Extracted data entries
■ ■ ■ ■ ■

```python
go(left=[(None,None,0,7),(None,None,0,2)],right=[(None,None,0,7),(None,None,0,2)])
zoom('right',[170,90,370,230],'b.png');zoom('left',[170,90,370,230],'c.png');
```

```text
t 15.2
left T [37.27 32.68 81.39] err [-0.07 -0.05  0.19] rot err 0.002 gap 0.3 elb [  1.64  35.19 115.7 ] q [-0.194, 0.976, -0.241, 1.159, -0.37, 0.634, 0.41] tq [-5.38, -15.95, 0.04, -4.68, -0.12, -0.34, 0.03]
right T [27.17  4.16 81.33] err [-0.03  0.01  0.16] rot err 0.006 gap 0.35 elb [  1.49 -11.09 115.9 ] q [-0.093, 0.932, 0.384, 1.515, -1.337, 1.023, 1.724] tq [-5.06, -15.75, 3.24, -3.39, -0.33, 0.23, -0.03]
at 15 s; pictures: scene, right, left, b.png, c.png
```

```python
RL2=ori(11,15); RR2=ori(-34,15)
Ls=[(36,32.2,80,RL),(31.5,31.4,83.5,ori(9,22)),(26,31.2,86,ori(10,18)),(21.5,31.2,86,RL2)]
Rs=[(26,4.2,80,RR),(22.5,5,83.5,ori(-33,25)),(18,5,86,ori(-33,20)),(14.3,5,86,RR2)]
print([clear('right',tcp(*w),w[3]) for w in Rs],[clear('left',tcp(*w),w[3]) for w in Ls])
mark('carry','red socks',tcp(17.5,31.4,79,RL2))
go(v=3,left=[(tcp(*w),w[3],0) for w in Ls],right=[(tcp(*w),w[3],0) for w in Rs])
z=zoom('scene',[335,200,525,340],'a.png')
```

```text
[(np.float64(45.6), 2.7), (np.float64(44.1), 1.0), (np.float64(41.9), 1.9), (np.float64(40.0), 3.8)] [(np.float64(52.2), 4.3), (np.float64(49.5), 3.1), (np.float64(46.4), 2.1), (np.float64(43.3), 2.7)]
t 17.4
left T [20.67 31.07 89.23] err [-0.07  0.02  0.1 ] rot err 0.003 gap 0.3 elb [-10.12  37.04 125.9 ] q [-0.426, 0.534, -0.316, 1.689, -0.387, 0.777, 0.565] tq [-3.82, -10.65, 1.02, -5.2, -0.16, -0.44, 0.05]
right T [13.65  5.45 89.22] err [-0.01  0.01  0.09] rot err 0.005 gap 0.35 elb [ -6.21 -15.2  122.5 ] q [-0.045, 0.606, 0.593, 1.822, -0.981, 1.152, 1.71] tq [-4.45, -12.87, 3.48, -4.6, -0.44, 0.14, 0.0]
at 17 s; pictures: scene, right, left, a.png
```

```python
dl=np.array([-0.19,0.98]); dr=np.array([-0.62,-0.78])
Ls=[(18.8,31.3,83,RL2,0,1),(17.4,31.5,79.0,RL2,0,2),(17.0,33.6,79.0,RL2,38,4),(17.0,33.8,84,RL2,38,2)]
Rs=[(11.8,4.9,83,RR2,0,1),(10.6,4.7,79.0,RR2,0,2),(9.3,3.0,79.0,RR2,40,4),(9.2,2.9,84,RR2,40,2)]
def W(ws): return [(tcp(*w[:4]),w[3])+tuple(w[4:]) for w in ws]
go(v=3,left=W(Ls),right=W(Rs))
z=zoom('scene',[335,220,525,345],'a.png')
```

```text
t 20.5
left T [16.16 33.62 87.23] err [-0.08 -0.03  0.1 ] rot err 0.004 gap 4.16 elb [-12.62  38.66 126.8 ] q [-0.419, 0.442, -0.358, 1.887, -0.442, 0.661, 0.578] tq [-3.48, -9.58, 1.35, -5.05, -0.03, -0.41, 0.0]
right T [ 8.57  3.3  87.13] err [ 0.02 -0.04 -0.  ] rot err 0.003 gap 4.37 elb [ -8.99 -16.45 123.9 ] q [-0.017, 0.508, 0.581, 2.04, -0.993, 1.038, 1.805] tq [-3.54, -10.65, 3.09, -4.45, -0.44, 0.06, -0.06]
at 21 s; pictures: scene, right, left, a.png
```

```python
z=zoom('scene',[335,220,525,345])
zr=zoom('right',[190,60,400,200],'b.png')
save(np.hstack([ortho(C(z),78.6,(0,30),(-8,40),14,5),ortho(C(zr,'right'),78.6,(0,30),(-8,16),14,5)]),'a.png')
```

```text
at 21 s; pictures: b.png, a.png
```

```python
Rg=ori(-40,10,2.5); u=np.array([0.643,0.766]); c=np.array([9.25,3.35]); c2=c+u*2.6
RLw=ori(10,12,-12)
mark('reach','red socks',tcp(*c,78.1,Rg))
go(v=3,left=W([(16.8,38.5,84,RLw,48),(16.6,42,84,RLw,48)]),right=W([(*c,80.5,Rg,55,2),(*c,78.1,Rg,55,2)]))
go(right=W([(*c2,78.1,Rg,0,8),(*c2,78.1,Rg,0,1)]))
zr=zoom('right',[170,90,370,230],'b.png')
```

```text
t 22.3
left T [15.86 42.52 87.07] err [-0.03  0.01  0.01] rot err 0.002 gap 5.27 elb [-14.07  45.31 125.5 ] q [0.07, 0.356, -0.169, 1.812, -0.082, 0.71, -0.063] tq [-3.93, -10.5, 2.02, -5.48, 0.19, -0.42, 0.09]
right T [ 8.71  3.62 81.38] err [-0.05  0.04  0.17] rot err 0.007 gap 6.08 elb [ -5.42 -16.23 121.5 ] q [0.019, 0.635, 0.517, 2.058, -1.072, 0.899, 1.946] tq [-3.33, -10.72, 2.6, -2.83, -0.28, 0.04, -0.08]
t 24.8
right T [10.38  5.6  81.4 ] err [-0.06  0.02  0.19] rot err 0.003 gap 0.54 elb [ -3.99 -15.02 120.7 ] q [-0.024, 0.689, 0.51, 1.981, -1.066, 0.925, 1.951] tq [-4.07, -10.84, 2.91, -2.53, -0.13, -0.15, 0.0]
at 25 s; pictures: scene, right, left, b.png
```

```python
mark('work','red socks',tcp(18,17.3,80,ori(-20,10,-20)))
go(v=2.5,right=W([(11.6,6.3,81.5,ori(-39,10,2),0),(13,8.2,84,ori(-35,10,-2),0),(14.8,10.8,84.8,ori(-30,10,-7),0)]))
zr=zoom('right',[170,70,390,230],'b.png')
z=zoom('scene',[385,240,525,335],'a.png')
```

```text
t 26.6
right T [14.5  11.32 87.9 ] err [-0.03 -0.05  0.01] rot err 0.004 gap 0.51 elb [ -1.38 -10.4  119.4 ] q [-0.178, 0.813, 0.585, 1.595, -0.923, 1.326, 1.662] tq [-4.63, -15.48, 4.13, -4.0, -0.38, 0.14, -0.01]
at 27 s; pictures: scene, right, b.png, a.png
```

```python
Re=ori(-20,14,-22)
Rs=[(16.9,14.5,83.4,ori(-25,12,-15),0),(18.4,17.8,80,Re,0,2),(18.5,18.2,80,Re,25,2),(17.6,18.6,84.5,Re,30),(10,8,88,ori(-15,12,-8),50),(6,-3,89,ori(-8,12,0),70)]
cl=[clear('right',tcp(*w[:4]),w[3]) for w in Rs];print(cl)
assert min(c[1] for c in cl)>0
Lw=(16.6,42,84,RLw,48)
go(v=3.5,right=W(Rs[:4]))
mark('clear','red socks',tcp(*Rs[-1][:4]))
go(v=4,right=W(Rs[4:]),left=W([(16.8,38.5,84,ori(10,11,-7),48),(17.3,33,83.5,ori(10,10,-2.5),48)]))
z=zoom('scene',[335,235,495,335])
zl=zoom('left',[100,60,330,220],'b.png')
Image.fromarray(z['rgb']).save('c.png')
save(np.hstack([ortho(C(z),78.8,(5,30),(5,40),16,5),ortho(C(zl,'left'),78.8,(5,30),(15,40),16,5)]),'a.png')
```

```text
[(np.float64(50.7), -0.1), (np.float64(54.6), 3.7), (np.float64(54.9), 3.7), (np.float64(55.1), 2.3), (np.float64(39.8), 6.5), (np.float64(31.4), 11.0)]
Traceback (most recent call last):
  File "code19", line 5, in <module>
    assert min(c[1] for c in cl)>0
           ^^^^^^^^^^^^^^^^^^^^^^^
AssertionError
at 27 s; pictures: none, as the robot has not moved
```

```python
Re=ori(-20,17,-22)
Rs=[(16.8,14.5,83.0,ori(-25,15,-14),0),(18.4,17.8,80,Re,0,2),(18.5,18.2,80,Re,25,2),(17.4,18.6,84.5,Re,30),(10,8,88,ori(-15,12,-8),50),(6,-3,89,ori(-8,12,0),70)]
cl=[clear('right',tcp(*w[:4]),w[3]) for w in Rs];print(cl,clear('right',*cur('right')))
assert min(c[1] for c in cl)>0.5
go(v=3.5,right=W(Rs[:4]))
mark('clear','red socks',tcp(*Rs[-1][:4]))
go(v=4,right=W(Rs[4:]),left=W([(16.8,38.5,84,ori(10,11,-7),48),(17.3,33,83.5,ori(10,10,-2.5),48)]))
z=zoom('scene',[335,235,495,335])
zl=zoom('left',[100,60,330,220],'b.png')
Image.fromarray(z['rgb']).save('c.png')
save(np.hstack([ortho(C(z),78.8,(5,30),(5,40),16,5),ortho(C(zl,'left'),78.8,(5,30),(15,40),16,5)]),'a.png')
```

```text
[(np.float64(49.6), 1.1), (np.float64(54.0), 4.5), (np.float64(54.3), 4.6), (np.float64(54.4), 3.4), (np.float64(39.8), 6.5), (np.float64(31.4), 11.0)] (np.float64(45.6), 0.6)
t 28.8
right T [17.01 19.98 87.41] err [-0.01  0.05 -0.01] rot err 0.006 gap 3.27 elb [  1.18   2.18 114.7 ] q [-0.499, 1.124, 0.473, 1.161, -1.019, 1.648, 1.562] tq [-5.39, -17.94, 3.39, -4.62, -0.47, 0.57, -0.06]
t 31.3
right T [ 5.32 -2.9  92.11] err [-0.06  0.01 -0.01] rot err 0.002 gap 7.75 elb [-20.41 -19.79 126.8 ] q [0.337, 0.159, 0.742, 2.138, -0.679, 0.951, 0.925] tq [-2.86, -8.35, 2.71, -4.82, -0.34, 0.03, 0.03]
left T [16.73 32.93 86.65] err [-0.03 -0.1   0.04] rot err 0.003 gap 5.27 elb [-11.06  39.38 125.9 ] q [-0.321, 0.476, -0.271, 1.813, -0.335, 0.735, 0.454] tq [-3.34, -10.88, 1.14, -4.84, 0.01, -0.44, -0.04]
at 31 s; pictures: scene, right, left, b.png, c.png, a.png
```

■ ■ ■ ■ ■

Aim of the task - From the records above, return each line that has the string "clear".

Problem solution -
print([clear('right',tcp(*w),w[3]) for w in Rs],[clear('left',tcp(*w),w[3]) for w in Ls])
cl=[clear('right',tcp(*w[:4]),w[3]) for w in Rs];print(cl)
mark('clear','red socks',tcp(*Rs[-1][:4]))
cl=[clear('right',tcp(*w[:4]),w[3]) for w in Rs];print(cl,clear('right',*cur('right')))
mark('clear','red socks',tcp(*Rs[-1][:4]))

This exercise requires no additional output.